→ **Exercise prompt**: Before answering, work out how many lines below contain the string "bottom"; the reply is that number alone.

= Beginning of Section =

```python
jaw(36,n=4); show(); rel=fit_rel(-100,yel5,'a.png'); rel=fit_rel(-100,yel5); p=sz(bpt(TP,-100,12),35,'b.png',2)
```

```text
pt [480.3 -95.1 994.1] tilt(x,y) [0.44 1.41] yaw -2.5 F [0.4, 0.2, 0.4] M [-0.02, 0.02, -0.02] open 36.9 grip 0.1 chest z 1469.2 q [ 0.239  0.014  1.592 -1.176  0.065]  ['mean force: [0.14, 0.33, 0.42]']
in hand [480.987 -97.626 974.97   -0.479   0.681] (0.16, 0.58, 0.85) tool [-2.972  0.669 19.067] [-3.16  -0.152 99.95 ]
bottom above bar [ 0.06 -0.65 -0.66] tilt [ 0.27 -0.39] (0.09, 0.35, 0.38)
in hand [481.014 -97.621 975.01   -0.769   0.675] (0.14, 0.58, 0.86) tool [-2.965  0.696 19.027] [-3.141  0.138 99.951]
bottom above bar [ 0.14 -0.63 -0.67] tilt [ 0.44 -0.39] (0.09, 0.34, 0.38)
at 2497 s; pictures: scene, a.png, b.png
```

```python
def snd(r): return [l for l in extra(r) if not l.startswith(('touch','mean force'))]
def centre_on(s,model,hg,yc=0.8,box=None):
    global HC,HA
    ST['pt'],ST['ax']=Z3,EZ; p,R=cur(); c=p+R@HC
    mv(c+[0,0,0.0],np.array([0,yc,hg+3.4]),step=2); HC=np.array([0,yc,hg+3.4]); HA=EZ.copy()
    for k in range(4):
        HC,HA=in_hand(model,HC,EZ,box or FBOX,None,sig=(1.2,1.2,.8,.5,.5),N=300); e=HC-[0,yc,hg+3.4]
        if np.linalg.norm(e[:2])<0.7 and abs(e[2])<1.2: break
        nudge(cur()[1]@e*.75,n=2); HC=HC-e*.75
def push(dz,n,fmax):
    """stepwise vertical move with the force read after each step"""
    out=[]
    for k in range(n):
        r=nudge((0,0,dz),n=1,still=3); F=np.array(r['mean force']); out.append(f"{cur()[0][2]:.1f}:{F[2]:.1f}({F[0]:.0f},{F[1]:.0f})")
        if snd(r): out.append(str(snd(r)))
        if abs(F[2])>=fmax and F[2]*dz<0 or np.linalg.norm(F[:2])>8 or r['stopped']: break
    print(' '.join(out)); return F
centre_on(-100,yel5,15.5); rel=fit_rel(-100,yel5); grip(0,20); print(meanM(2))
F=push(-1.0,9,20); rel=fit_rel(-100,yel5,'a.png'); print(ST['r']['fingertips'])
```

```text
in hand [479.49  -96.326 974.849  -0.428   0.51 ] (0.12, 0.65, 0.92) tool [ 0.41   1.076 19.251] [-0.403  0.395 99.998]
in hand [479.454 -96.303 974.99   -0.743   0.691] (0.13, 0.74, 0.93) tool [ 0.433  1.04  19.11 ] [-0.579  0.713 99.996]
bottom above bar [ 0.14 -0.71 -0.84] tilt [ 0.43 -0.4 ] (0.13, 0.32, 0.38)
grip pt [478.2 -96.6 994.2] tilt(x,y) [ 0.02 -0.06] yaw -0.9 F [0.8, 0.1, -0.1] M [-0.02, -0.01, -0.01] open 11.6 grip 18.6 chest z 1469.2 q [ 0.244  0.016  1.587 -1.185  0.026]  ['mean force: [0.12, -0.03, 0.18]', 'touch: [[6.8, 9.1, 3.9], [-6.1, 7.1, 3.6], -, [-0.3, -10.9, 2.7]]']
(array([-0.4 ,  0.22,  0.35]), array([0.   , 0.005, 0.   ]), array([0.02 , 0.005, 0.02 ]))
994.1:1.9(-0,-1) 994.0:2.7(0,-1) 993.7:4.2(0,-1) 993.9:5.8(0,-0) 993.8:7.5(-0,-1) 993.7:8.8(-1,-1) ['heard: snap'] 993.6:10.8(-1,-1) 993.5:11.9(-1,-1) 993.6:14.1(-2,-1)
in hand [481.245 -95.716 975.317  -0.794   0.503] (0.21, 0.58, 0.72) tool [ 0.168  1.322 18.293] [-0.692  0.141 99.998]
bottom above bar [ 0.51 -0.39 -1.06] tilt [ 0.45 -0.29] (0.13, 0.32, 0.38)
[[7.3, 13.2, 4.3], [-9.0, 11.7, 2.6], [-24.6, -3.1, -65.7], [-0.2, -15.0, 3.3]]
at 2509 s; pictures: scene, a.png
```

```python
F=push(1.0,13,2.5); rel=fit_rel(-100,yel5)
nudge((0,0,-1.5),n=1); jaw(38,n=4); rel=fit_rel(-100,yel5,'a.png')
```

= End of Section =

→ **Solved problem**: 4